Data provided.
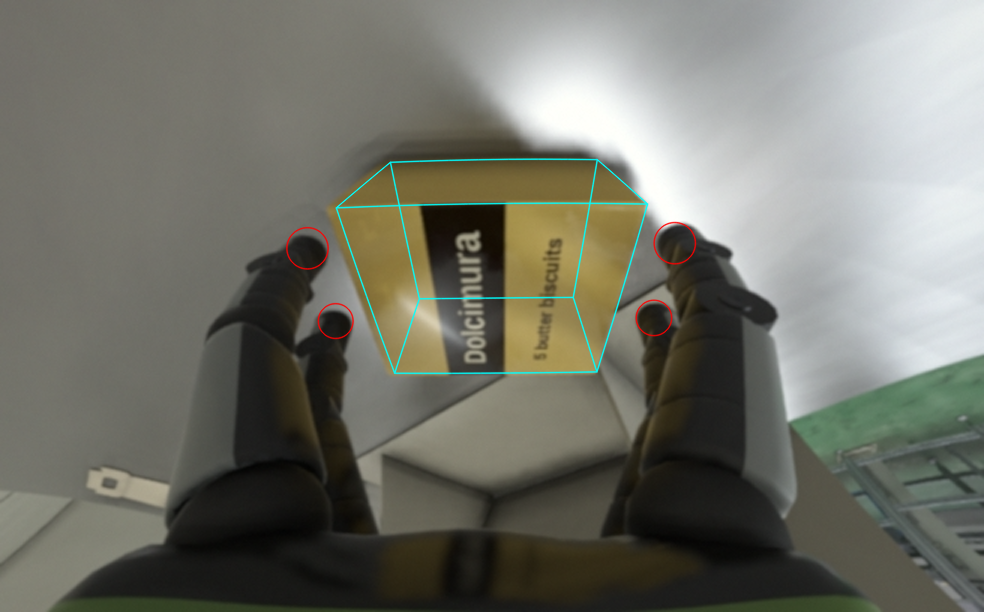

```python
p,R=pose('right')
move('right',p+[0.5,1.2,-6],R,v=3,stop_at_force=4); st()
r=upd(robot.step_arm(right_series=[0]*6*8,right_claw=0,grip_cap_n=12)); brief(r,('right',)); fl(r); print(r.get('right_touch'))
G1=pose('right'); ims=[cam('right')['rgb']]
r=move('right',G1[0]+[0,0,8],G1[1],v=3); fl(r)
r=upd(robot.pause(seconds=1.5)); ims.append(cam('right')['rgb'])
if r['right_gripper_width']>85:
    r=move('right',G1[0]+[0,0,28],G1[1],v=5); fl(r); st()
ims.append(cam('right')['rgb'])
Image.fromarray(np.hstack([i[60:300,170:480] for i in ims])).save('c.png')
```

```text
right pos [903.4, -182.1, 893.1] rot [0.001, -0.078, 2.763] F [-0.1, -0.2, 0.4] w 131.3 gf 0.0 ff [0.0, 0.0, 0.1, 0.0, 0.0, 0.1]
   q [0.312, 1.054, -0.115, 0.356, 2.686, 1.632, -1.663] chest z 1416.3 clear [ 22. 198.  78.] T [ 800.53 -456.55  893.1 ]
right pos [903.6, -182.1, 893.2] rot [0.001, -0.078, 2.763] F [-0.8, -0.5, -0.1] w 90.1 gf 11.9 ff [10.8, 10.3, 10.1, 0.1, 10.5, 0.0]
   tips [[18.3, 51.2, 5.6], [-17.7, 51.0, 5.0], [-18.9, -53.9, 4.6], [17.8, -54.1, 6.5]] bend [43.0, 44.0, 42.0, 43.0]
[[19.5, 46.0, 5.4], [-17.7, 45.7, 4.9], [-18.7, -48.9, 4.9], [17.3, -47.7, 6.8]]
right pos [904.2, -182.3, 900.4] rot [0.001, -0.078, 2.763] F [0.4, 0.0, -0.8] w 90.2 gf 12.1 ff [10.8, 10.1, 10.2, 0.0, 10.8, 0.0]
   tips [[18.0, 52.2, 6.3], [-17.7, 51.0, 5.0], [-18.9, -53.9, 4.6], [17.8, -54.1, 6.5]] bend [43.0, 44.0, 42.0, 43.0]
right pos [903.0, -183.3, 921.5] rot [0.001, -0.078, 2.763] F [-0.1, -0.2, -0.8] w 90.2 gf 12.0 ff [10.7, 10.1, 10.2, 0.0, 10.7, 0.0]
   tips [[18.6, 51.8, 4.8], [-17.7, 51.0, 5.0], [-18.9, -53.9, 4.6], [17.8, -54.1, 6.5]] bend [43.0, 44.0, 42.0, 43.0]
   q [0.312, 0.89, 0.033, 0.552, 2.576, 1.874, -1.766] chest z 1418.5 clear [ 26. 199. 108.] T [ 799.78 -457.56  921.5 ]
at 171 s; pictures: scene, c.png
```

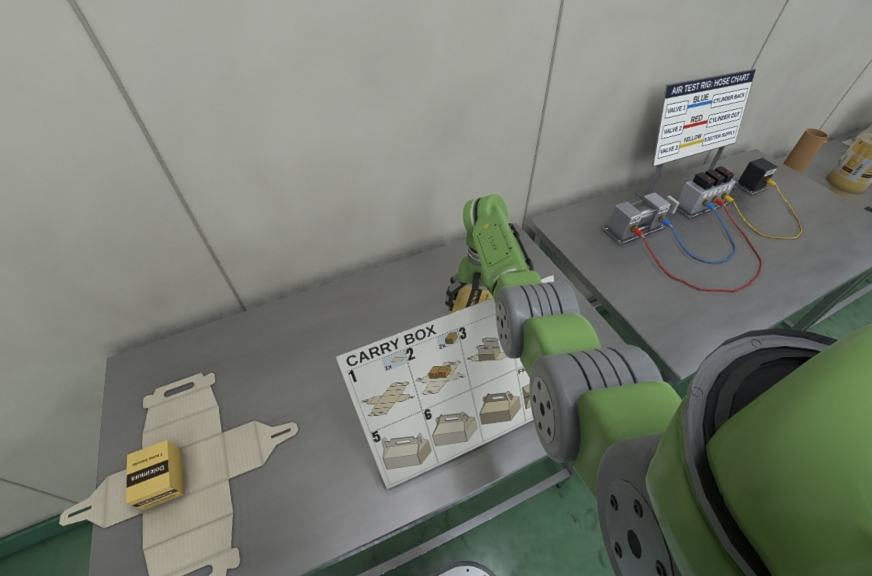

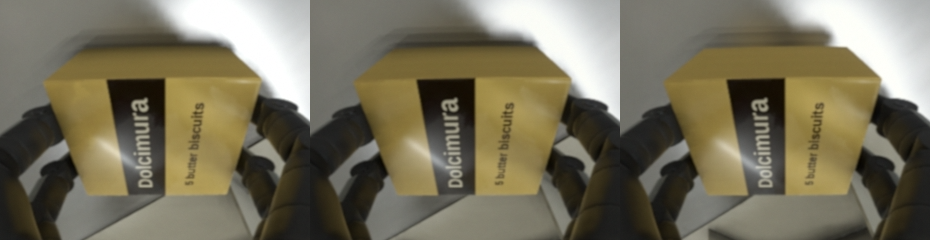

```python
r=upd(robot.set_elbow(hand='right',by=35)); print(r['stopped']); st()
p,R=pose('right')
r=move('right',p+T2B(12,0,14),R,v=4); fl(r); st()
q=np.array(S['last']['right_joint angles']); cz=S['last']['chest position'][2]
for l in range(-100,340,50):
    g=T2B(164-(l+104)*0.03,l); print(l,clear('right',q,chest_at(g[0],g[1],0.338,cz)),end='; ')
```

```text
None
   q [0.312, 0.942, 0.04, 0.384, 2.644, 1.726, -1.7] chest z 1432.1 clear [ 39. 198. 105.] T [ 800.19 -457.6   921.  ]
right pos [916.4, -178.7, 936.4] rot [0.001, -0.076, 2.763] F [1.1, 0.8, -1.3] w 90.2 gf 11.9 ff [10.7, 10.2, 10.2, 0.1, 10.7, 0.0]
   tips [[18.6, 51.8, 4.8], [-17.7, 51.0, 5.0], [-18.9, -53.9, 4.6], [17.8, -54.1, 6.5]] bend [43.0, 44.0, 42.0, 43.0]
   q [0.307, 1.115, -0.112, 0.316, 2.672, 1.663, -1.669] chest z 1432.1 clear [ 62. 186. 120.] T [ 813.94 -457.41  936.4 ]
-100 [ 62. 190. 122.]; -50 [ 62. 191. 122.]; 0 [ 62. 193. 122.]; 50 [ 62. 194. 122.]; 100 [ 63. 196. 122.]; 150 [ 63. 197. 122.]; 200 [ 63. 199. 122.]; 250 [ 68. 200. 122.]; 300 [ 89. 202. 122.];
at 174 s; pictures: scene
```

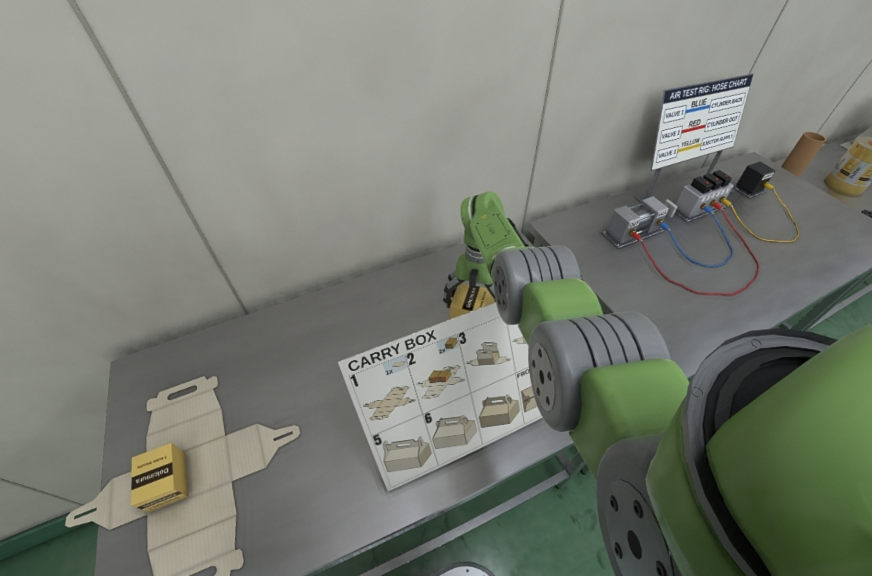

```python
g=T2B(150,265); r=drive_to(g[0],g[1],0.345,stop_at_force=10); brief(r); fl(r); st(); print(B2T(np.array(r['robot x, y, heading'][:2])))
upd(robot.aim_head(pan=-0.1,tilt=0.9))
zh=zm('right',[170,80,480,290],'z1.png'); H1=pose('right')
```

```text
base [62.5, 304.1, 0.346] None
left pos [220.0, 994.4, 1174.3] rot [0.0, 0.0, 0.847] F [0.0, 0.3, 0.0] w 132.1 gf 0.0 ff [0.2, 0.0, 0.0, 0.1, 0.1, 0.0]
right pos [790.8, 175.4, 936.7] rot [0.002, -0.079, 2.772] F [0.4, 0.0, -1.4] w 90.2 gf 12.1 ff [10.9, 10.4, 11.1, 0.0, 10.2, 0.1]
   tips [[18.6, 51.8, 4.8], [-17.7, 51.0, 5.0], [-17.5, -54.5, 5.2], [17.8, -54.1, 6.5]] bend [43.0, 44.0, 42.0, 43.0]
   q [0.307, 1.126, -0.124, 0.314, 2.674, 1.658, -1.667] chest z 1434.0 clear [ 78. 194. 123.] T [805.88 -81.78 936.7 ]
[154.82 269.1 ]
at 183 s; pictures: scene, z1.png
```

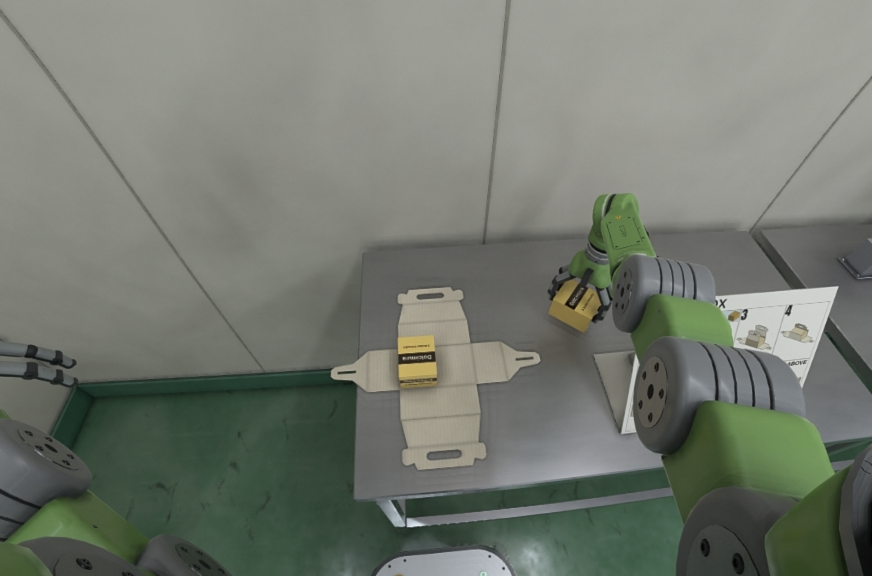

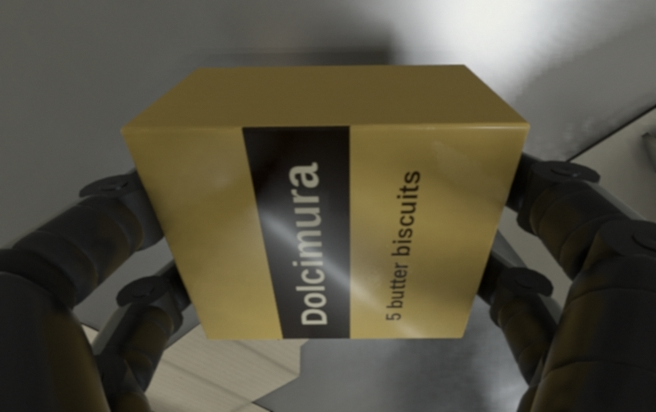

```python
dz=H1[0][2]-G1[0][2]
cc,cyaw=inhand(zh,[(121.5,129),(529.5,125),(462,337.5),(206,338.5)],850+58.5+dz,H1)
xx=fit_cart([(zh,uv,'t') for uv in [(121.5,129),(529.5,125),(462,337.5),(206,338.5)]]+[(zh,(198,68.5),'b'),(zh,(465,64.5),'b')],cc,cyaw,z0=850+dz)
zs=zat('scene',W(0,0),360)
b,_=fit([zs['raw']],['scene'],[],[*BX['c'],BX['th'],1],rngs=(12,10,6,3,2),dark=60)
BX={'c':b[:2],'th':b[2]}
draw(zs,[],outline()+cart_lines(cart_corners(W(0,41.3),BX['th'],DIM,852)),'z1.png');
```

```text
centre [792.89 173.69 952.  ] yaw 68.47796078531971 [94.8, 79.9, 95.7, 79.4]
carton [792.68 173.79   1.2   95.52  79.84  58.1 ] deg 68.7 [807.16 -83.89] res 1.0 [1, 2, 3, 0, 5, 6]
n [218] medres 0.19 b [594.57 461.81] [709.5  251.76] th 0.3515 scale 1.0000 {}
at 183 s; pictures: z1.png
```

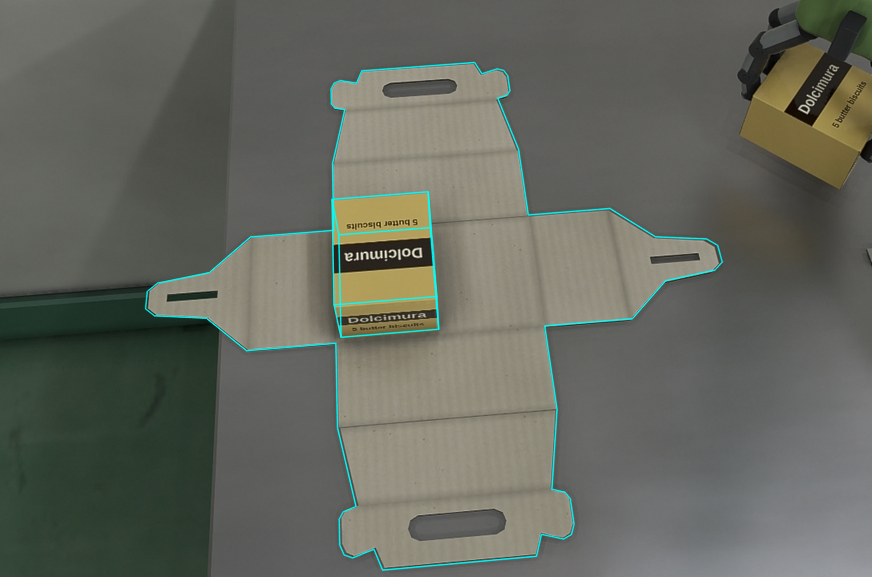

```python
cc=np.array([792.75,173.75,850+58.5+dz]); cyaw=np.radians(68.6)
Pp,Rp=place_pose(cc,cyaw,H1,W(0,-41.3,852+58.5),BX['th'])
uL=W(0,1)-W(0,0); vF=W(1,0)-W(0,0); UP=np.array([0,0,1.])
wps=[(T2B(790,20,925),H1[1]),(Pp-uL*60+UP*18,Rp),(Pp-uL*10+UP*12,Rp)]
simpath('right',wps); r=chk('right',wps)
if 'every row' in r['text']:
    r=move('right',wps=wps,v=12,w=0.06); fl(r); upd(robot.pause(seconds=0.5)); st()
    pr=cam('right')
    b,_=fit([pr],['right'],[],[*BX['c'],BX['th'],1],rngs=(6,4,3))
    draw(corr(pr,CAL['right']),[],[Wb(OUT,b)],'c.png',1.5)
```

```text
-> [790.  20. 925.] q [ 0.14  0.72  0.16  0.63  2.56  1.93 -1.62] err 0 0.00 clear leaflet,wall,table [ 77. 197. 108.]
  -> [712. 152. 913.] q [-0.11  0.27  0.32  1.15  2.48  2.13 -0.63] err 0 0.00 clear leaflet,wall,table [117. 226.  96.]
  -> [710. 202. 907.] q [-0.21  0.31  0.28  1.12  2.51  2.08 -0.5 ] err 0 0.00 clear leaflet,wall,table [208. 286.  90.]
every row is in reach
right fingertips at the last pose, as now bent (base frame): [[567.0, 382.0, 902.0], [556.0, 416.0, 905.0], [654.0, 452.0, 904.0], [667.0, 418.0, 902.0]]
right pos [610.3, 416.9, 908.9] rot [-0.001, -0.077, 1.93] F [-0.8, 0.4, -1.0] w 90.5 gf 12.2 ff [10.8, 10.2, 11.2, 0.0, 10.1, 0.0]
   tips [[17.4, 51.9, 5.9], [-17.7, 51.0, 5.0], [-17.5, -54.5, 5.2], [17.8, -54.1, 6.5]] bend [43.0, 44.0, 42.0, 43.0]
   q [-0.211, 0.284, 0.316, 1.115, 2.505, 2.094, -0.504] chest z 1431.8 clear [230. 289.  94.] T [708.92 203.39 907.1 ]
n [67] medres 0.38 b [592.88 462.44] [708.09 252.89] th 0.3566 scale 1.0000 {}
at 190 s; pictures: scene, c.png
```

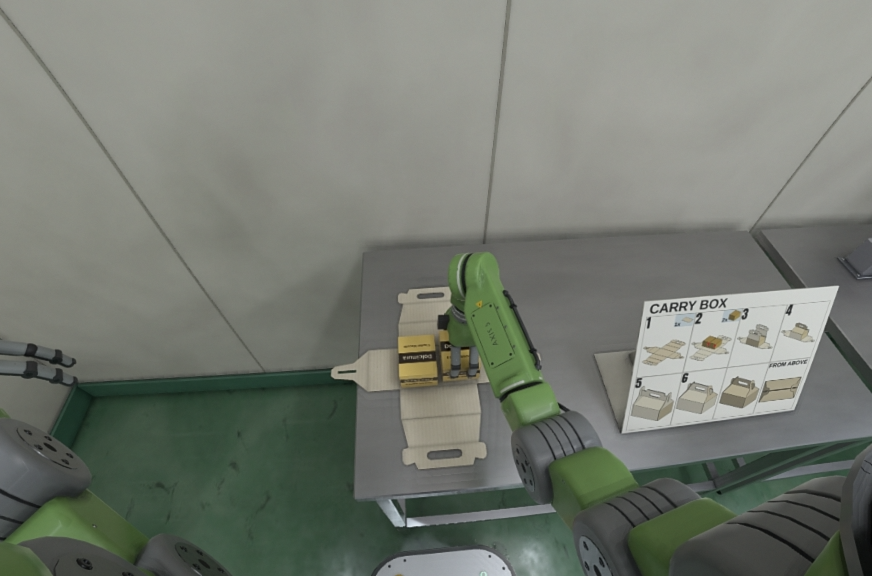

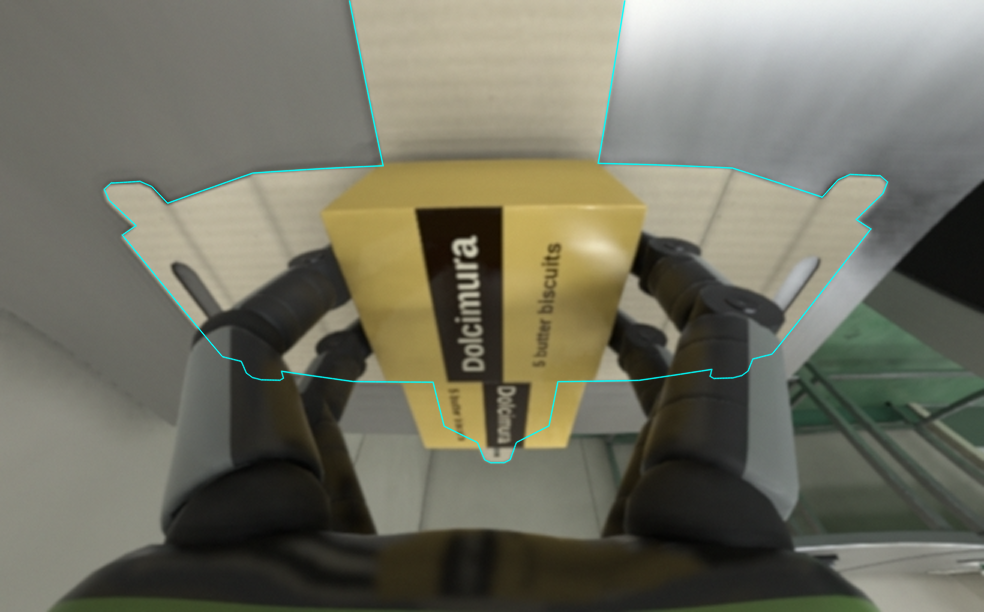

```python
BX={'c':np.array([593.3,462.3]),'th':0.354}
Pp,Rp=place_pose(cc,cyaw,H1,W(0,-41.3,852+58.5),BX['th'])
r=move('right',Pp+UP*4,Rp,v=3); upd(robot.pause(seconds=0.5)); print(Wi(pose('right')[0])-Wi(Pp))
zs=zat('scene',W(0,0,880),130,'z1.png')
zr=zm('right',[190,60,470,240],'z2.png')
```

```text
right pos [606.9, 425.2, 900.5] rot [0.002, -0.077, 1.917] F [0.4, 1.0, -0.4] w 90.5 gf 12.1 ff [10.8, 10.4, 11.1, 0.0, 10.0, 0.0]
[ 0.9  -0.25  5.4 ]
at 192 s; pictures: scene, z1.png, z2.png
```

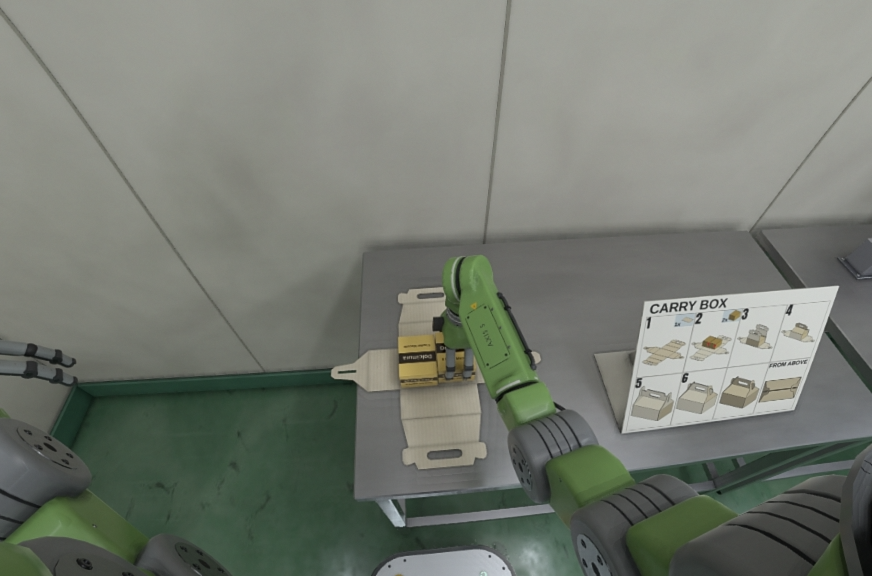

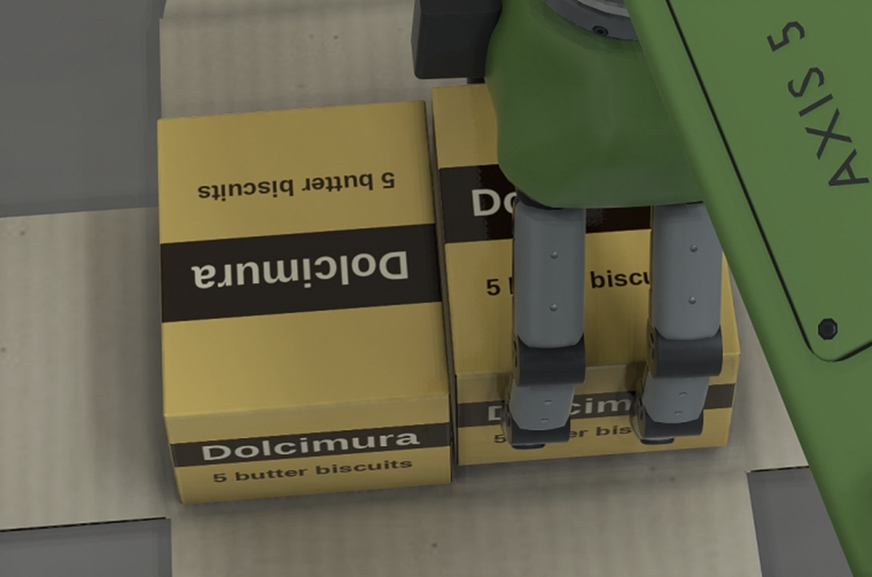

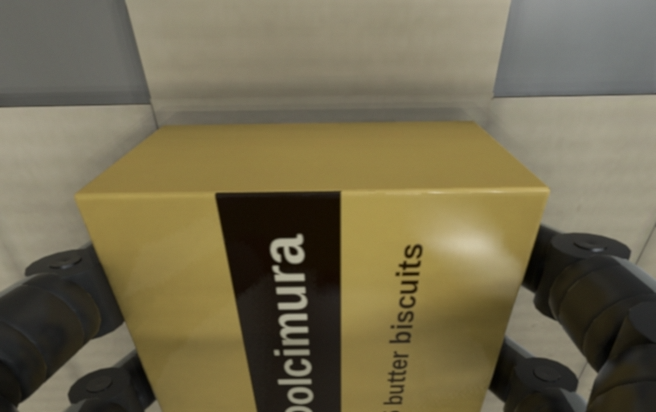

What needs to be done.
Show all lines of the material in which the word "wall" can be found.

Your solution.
-> [790.  20. 925.] q [ 0.14  0.72  0.16  0.63  2.56  1.93 -1.62] err 0 0.00 clear leaflet,wall,table [ 77. 197. 108.]
  -> [712. 152. 913.] q [-0.11  0.27  0.32  1.15  2.48  2.13 -0.63] err 0 0.00 clear leaflet,wall,table [117. 226.  96.]
  -> [710. 202. 907.] q [-0.21  0.31  0.28  1.12  2.51  2.08 -0.5 ] err 0 0.00 clear leaflet,wall,table [208. 286.  90.]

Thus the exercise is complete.